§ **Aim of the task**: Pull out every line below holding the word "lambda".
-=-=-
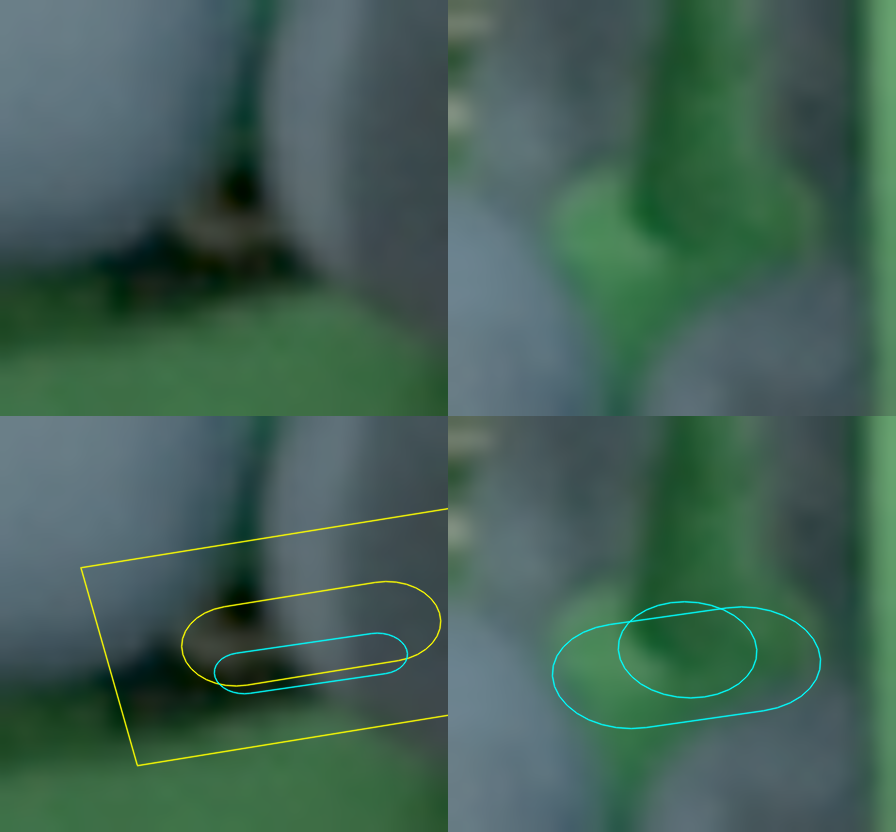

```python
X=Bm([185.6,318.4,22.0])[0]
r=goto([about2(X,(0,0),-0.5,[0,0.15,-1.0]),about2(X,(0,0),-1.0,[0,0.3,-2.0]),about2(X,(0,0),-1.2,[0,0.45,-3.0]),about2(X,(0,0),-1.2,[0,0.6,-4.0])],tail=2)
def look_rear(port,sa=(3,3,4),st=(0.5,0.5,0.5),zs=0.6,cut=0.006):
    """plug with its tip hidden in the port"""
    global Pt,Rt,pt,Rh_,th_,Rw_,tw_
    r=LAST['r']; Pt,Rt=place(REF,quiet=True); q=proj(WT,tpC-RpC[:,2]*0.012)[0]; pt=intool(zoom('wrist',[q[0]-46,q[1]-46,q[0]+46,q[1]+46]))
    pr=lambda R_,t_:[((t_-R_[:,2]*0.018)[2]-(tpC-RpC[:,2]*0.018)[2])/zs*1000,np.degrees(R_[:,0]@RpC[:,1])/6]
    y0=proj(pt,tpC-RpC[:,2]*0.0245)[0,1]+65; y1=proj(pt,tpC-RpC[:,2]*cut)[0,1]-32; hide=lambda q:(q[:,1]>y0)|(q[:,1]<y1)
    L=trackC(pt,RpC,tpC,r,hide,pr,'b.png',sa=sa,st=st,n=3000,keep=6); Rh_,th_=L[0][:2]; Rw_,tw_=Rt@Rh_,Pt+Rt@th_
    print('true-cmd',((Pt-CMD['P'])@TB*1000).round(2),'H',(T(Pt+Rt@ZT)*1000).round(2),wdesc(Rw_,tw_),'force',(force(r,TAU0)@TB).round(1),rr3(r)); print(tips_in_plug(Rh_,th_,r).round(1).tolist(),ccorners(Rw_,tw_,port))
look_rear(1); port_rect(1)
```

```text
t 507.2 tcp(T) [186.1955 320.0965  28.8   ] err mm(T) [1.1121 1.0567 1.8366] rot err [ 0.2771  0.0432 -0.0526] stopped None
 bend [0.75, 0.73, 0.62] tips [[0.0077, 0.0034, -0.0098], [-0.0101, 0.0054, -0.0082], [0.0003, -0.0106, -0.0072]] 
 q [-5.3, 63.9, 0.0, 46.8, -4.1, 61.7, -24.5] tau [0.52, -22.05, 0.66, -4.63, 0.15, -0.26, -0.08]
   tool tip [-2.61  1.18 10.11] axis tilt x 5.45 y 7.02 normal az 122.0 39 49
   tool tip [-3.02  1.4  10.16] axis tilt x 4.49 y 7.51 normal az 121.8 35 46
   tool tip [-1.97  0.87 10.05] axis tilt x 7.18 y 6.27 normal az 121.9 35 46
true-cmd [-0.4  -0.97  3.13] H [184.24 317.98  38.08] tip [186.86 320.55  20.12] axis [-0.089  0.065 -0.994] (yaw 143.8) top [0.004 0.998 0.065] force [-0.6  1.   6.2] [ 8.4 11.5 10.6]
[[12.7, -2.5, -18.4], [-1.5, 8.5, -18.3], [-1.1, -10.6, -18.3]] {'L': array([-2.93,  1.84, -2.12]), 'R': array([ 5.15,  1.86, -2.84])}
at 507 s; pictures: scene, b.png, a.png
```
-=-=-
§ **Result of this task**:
    pr=lambda R_,t_:[((t_-R_[:,2]*0.018)[2]-(tpC-RpC[:,2]*0.018)[2])/zs*1000,np.degrees(R_[:,0]@RpC[:,1])/6]
    y0=proj(pt,tpC-RpC[:,2]*0.0245)[0,1]+65; y1=proj(pt,tpC-RpC[:,2]*cut)[0,1]-32; hide=lambda q:(q[:,1]>y0)|(q[:,1]<y1)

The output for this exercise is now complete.